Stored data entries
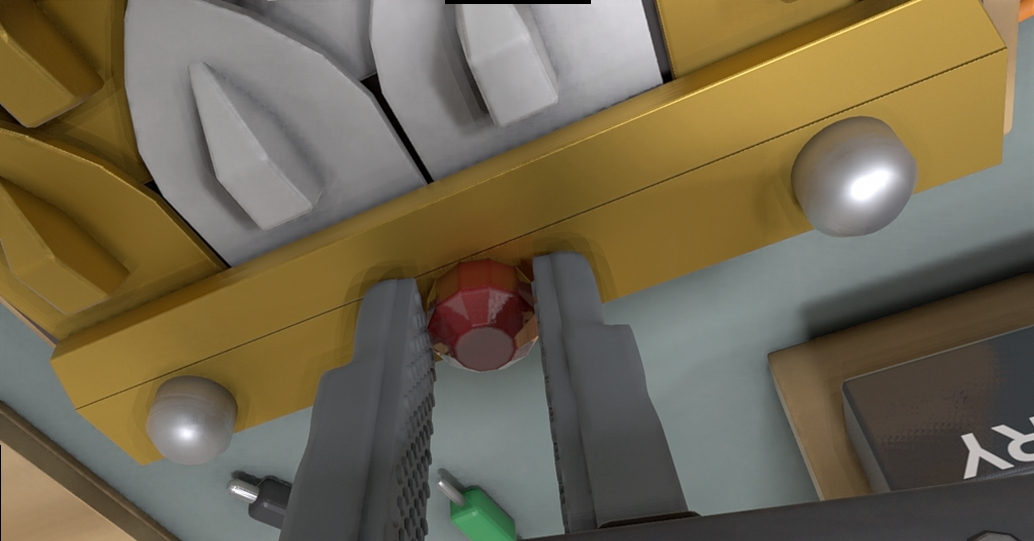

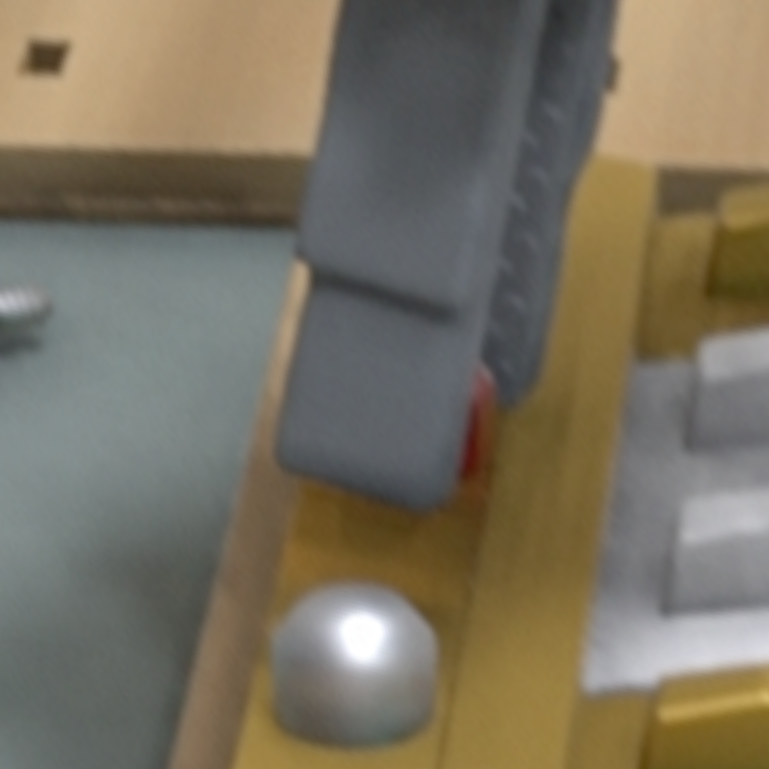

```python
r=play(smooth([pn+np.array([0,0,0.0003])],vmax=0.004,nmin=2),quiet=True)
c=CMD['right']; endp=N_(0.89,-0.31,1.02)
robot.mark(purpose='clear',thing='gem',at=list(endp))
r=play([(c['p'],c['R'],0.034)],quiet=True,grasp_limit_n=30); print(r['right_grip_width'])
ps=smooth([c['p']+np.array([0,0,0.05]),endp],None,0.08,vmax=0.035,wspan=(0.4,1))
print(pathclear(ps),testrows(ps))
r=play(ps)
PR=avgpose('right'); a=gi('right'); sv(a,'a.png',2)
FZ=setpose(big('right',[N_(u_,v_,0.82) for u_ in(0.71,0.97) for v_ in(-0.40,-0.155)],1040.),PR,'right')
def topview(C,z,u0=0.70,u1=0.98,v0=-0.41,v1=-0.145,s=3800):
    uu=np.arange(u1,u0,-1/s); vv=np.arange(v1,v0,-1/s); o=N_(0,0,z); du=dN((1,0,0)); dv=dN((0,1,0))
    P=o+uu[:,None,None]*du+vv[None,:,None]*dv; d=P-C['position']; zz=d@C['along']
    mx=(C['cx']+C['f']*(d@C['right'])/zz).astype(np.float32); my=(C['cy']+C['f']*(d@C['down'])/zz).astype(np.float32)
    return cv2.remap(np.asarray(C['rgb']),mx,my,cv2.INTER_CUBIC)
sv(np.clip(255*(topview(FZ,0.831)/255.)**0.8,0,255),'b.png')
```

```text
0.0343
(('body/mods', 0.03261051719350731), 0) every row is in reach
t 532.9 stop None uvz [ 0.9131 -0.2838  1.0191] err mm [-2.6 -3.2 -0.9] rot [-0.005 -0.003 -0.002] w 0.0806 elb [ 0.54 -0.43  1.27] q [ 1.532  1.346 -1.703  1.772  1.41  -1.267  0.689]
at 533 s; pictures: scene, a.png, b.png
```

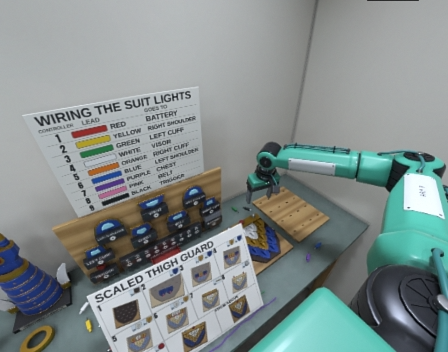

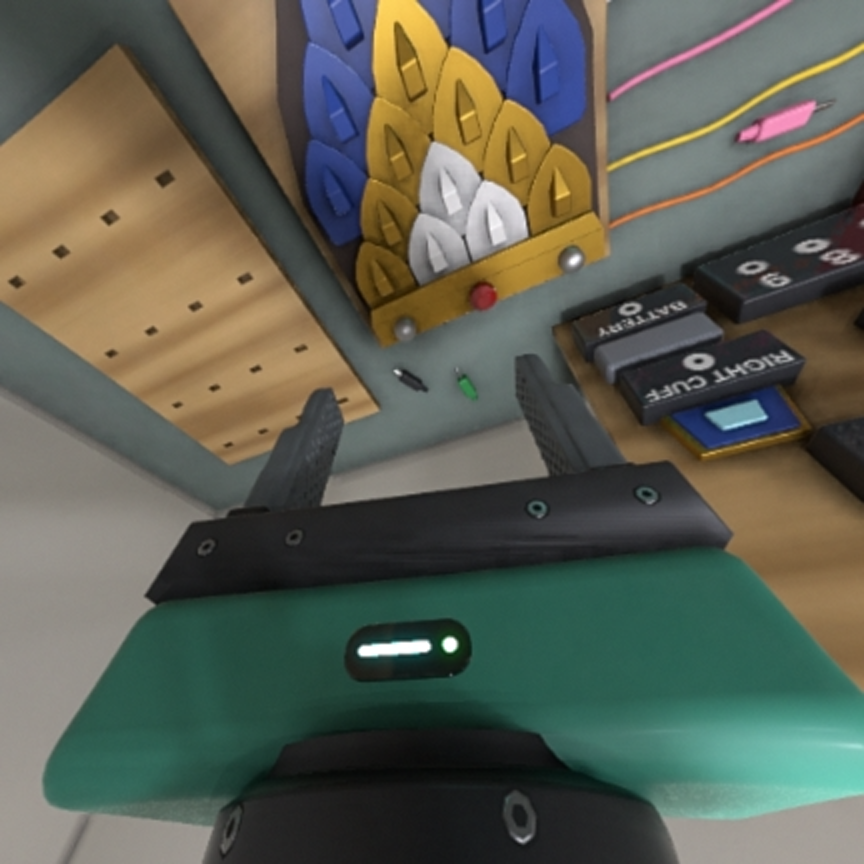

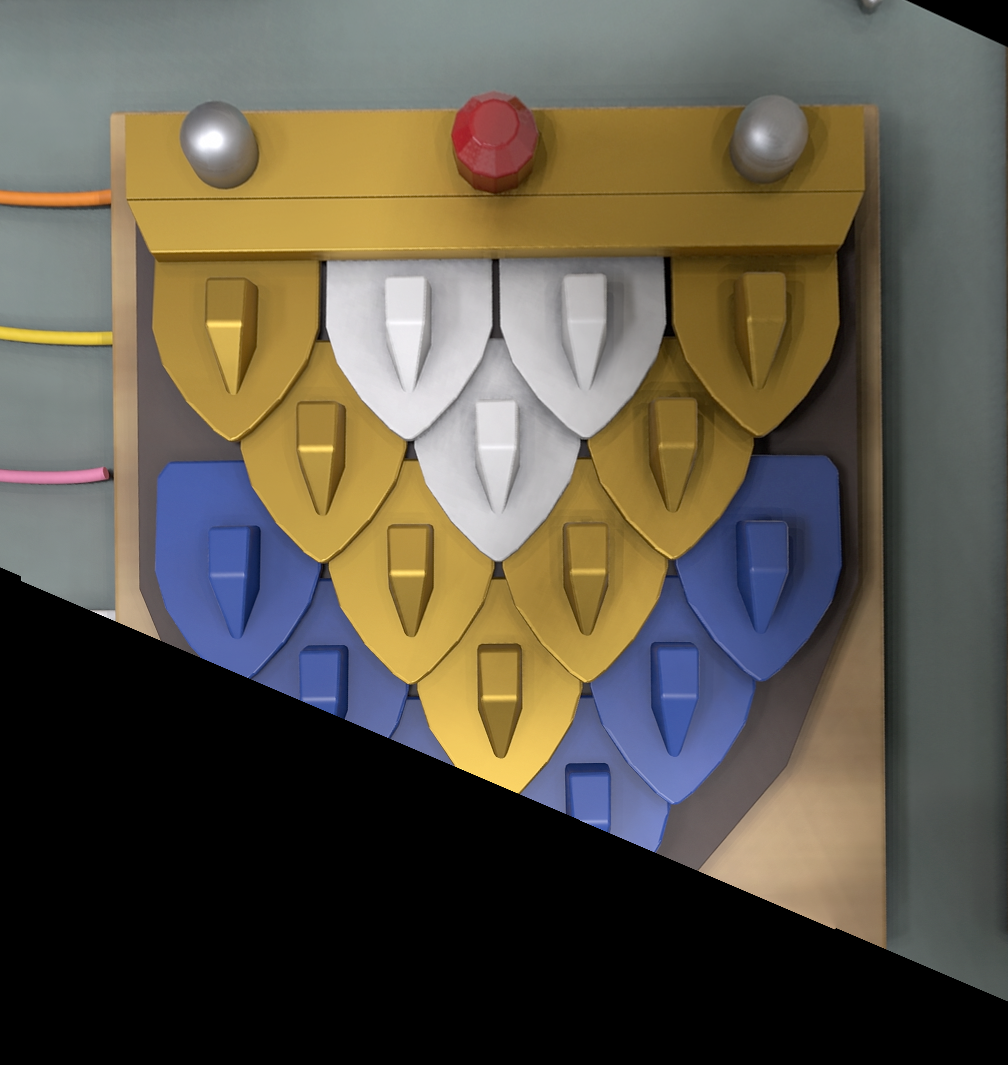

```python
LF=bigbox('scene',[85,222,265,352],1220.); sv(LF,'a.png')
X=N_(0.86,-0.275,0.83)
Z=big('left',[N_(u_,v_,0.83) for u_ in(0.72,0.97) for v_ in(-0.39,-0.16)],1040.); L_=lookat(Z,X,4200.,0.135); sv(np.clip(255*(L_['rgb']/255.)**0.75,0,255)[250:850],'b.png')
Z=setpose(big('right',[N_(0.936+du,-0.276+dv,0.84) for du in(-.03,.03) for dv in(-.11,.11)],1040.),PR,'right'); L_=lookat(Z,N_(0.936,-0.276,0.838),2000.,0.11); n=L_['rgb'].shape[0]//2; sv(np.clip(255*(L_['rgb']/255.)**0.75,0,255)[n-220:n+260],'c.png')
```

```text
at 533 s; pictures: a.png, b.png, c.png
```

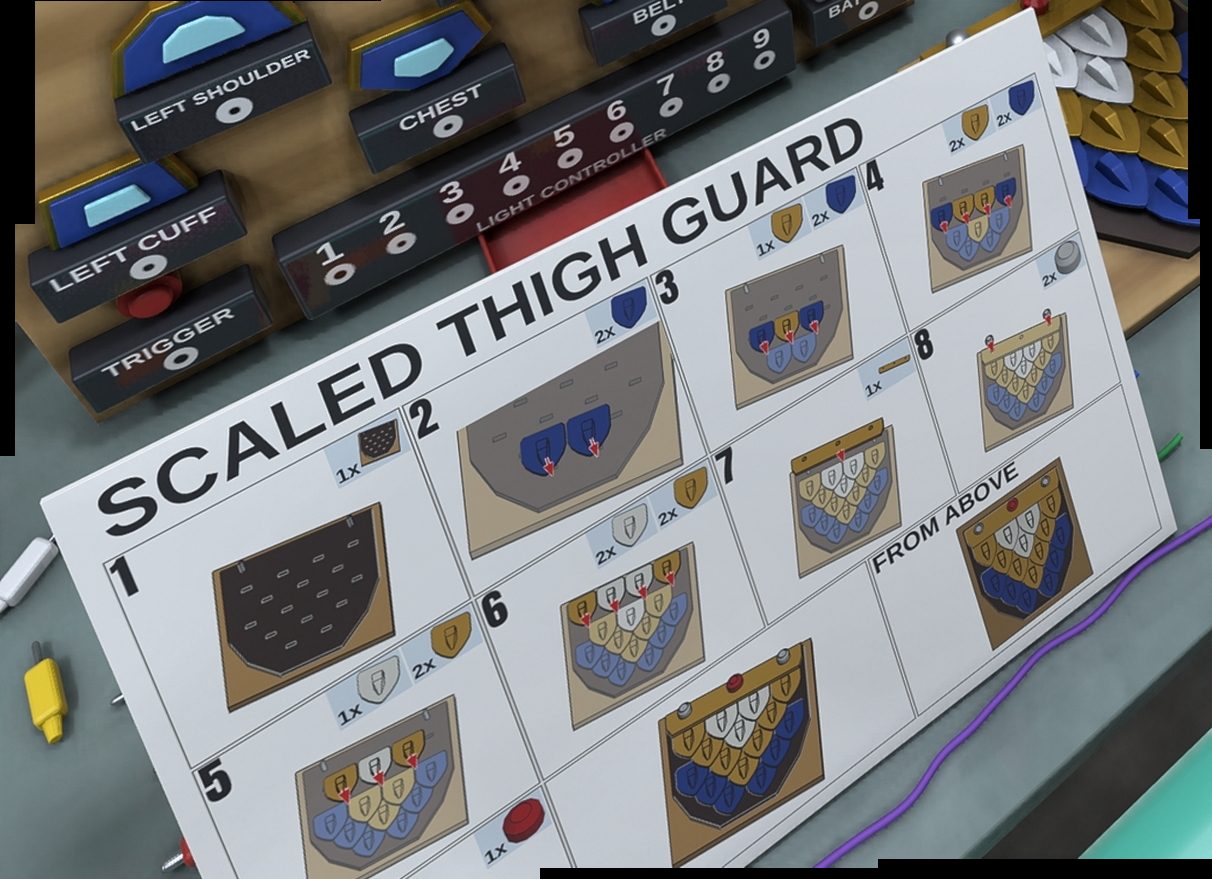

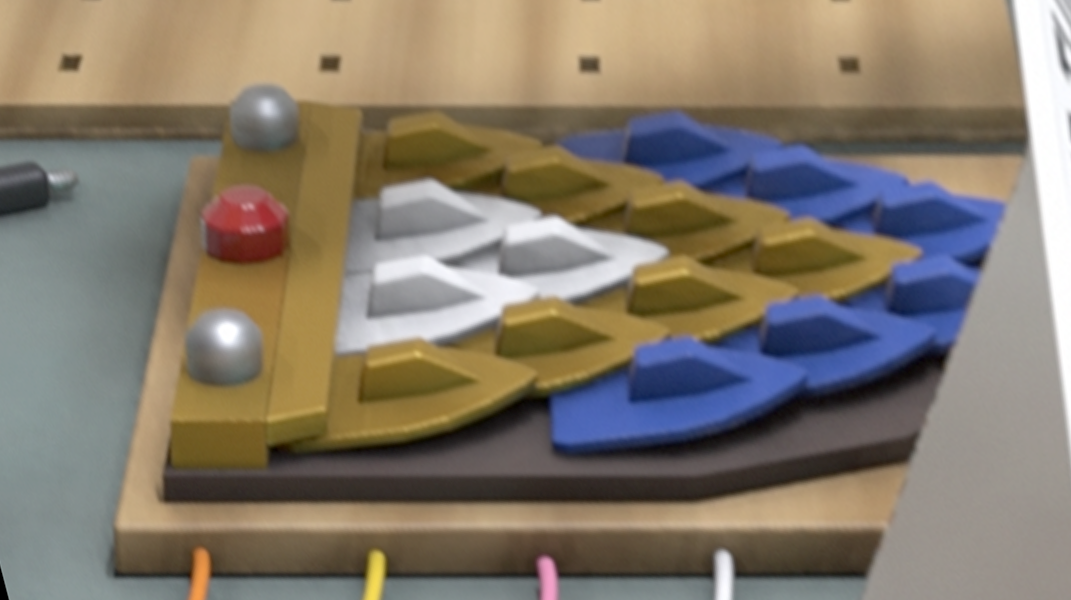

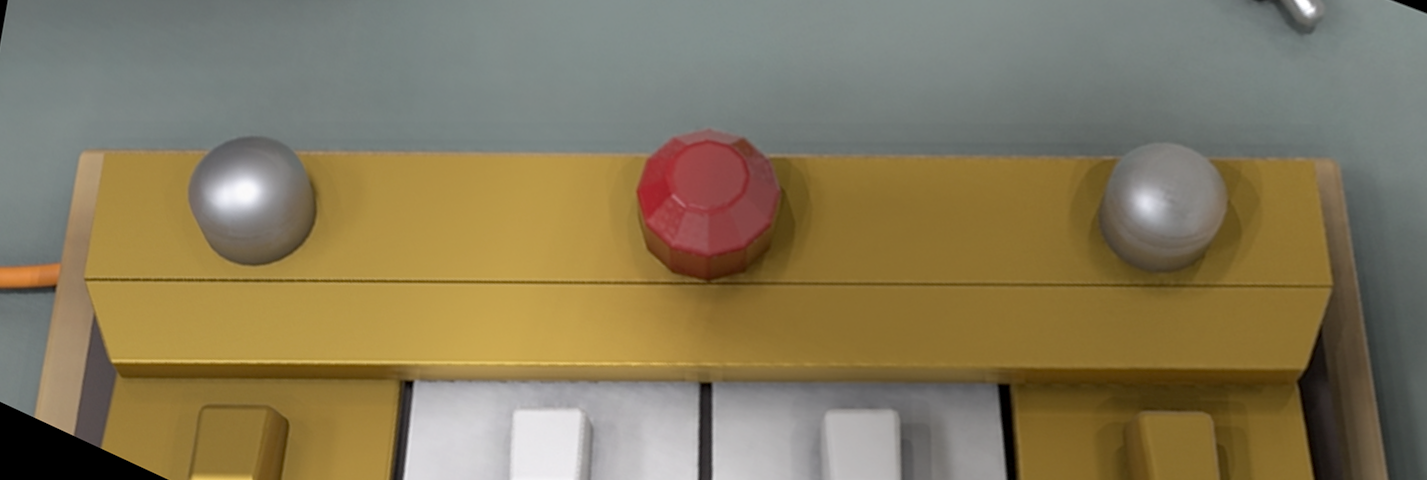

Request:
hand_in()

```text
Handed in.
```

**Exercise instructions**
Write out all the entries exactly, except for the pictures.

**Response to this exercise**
```python
r=play(smooth([pn+np.array([0,0,0.0003])],vmax=0.004,nmin=2),quiet=True)
c=CMD['right']; endp=N_(0.89,-0.31,1.02)
robot.mark(purpose='clear',thing='gem',at=list(endp))
r=play([(c['p'],c['R'],0.034)],quiet=True,grasp_limit_n=30); print(r['right_grip_width'])
ps=smooth([c['p']+np.array([0,0,0.05]),endp],None,0.08,vmax=0.035,wspan=(0.4,1))
print(pathclear(ps),testrows(ps))
r=play(ps)
PR=avgpose('right'); a=gi('right'); sv(a,'a.png',2)
FZ=setpose(big('right',[N_(u_,v_,0.82) for u_ in(0.71,0.97) for v_ in(-0.40,-0.155)],1040.),PR,'right')
def topview(C,z,u0=0.70,u1=0.98,v0=-0.41,v1=-0.145,s=3800):
    uu=np.arange(u1,u0,-1/s); vv=np.arange(v1,v0,-1/s); o=N_(0,0,z); du=dN((1,0,0)); dv=dN((0,1,0))
    P=o+uu[:,None,None]*du+vv[None,:,None]*dv; d=P-C['position']; zz=d@C['along']
    mx=(C['cx']+C['f']*(d@C['right'])/zz).astype(np.float32); my=(C['cy']+C['f']*(d@C['down'])/zz).astype(np.float32)
    return cv2.remap(np.asarray(C['rgb']),mx,my,cv2.INTER_CUBIC)
sv(np.clip(255*(topview(FZ,0.831)/255.)**0.8,0,255),'b.png')
```

```text
0.0343
(('body/mods', 0.03261051719350731), 0) every row is in reach
t 532.9 stop None uvz [ 0.9131 -0.2838  1.0191] err mm [-2.6 -3.2 -0.9] rot [-0.005 -0.003 -0.002] w 0.0806 elb [ 0.54 -0.43  1.27] q [ 1.532  1.346 -1.703  1.772  1.41  -1.267  0.689]
at 533 s; pictures: scene, a.png, b.png
```




```python
LF=bigbox('scene',[85,222,265,352],1220.); sv(LF,'a.png')
X=N_(0.86,-0.275,0.83)
Z=big('left',[N_(u_,v_,0.83) for u_ in(0.72,0.97) for v_ in(-0.39,-0.16)],1040.); L_=lookat(Z,X,4200.,0.135); sv(np.clip(255*(L_['rgb']/255.)**0.75,0,255)[250:850],'b.png')
Z=setpose(big('right',[N_(0.936+du,-0.276+dv,0.84) for du in(-.03,.03) for dv in(-.11,.11)],1040.),PR,'right'); L_=lookat(Z,N_(0.936,-0.276,0.838),2000.,0.11); n=L_['rgb'].shape[0]//2; sv(np.clip(255*(L_['rgb']/255.)**0.75,0,255)[n-220:n+260],'c.png')
```

```text
at 533 s; pictures: a.png, b.png, c.png
```




Request:
hand_in()

```text
Handed in.
```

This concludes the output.